Pasal 131.I.S. yaitu mengatur hukum-hukum yang
diberlakukan bagi masing-masing golongan yang tersebut dalam pasal 163 I.S.
diatas.
Adapun hukum yang diberlakukan bagi masing-masing
golongan yaitu:
- Bagi golongan Eropa dan yang dipersamakan berlaku
Hukum Perdata dan Hukum Dagang Barat yang diselaraskan dengan Hukum Perdata dan
Hukum Dagang di negeri Belanda berdasarkan azas konkordansi.

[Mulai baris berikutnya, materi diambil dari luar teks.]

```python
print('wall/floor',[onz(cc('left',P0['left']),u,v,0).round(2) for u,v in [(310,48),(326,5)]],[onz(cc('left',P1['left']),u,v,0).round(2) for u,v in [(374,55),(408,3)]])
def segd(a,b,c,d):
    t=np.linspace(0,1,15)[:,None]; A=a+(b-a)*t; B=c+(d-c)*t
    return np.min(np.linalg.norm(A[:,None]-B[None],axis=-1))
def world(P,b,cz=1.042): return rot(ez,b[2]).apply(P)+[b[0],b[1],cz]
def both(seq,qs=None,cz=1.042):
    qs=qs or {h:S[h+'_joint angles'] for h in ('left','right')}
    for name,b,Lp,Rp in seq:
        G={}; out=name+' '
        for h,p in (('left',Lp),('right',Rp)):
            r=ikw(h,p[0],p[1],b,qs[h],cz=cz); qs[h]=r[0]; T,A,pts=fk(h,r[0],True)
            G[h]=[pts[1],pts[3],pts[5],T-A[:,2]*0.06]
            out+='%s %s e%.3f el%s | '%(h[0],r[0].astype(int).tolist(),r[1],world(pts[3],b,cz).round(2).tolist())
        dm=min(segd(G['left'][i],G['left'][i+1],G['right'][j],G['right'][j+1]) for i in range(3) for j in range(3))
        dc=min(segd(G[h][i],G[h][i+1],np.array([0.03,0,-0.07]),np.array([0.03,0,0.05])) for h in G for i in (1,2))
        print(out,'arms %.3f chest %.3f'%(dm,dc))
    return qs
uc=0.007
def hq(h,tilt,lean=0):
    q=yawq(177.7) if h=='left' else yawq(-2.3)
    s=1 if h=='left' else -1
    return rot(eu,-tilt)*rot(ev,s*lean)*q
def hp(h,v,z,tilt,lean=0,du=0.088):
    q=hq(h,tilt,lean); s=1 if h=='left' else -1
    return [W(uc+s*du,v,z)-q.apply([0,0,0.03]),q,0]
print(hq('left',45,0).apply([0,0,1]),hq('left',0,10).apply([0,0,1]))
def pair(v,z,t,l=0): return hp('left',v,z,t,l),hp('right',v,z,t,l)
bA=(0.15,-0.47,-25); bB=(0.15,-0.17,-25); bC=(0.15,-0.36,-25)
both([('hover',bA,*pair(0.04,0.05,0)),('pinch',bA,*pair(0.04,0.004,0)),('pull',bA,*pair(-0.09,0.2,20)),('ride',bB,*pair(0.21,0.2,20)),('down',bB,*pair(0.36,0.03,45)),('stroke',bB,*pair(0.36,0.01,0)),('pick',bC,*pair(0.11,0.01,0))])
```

- Bagi golongan Bumi Putera (Indonesia Asli) dan
yang dipersamakan berlaku Hukum Adat mereka. Yaitu hukum yang sejak dahulu kala
berlaku di kalangan rakyat, dimana sebagian besar Hukum Adat tersebut belum
tertulis, tetapi hidup dalam tindakan-tindakan rakyat
- Bagi golongan timur asing (bangsa Cina, India,
Arab) berlaku hukum masing-masing, dengan catatan bahwa golongan Bumi Putera dan
Timur Asing (Cina, India, Arab) diperbolehkan untuk menundukan diri kepada
Hukum Eropa Barat baik secara keseluruhan maupun untuk beberapa macam tindakan
hukum tertentu saja.
Pedoman
politik bagi pemerintah Hindia Belanda terhadap hukum di Indonesia ditulis
dalam pasal 131 (I.S) (Indische Staatregeling) yang sebelumnya pasal 131 (I.S)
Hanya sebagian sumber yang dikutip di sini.